Old-school revenge movie “HUNT CLUB” is never boring | MONDAY REVIEW

Elizabeth Blake-Thomas’s “Hunt Club” (written by David Lipper and John Saunders) is an exploitation flick with a strong message of female empowerment and the type of picture that was a dime a dozen back in the grindhouse era of the seventies. 

Films like these would feature a band of women (usually trapped in a prison or held by slave traffickers) who are tortured during the first half but become violent seekers of vengeance in the second, directors piled on the torture to unbearable levels so later audiences would cheer on the bloody smorgasbord of revenge.

Blake-Thomas makes her film a return to those sleazy shenanigans. “Hunt Club” is filled with vile men who torment their half-naked female victims in brutal and repulsive ways. The violence is constant and occasionally disturbing, but the retributions are earned and to see the women take control of their fates should be a crowd-pleaser. 

That said, while the director’s intentions are manifest the film’s message is too on-the-nose and the execution flat.
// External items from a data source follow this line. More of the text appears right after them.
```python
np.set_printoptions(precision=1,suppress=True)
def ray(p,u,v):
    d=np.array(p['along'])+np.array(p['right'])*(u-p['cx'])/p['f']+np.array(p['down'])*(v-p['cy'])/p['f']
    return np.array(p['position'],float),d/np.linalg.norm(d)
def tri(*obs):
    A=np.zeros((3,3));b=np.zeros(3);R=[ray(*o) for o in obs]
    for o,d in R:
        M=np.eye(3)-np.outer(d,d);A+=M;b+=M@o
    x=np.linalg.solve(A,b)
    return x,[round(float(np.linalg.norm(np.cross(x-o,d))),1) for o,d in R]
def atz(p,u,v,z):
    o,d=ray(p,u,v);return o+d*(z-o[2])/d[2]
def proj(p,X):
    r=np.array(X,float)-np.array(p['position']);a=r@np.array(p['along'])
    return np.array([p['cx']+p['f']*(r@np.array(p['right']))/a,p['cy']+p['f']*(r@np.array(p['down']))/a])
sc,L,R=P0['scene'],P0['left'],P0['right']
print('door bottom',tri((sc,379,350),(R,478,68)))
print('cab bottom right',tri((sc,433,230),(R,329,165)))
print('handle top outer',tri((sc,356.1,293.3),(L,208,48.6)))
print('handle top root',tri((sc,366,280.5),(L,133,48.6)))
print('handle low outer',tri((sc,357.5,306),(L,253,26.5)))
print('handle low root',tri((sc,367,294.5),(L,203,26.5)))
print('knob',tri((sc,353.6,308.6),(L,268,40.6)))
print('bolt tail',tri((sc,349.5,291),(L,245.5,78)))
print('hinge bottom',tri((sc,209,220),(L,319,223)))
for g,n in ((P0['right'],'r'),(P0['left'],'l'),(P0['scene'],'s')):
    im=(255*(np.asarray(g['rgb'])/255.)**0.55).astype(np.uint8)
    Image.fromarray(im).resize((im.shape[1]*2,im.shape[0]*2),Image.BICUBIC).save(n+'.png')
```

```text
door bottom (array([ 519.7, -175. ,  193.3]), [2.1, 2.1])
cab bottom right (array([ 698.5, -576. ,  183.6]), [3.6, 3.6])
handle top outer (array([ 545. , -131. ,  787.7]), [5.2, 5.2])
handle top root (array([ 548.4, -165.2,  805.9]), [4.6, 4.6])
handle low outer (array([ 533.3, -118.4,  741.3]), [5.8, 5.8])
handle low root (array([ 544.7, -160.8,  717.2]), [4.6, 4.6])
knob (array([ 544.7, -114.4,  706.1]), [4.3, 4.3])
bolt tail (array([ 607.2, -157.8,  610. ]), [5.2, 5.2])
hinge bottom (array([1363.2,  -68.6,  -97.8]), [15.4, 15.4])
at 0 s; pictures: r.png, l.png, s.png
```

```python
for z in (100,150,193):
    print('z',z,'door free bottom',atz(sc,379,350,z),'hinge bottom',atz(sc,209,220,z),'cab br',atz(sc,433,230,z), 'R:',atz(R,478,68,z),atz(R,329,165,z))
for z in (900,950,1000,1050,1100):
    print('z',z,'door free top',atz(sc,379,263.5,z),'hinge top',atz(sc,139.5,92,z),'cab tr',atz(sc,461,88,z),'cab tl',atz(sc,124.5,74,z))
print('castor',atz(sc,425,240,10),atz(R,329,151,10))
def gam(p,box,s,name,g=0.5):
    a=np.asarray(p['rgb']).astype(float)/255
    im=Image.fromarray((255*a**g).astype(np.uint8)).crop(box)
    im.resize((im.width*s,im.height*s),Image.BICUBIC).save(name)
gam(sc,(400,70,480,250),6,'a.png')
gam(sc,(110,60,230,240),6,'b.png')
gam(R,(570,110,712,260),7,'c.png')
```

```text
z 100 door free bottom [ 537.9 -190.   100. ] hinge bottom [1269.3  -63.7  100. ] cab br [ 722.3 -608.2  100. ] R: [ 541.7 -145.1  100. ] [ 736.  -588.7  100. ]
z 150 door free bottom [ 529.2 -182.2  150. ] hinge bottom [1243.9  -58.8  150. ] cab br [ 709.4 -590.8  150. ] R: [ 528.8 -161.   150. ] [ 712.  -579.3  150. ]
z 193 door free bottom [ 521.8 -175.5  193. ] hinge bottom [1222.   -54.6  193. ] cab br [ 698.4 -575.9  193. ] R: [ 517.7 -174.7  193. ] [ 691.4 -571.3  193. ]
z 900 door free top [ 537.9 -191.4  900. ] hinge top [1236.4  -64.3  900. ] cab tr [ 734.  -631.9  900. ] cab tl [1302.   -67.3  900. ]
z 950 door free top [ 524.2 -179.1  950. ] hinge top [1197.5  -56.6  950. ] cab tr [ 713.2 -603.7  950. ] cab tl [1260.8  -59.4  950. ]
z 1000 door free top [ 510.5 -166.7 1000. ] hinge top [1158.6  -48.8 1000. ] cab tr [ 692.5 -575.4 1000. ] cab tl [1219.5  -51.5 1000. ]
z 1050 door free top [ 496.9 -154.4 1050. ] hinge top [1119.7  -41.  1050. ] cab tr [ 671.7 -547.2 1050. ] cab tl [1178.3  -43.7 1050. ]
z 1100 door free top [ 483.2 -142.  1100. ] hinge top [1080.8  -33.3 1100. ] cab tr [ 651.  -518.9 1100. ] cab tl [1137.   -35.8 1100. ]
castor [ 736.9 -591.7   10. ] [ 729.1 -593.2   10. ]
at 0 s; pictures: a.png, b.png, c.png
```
Mena Suvari’s Cassandra is a suicidal mother who is saved by a woman named Tessa (Maya Stojan). In a diner one sunny afternoon Cassandra meets Carter (Casper Van Dien) and his son Jackson (Will Peltz). The two men are hunters and offer Cassandra one hundred thousand dollars to join them. 

The hunt these two men are a part of takes place on Carter’s personal island. The catch? Women are the prey.

What begins is a battle of strength and will, Cassandra finds herself getting close to Jackson as she tries to make him see that violence doesn’t a man make. Of course, she eventually finds herself a captive among the stable of women being prepared for the hunt.

I am of two minds regarding the presentation of the hunters. They are all mostly good-ol’-boy, misogynistic, wannabe alphas. As a group they represent misguided macho posturing and the societal ill of privileged men with too much power. Each portrayal is overwritten and parodic, with many of their lines bordering on the ridiculous. The male characters are constantly pontificating lines about how good it is to be a man and how women are objects that should be subservient to men, the cliches and the insinuation behind them unfurling with laser-like precision.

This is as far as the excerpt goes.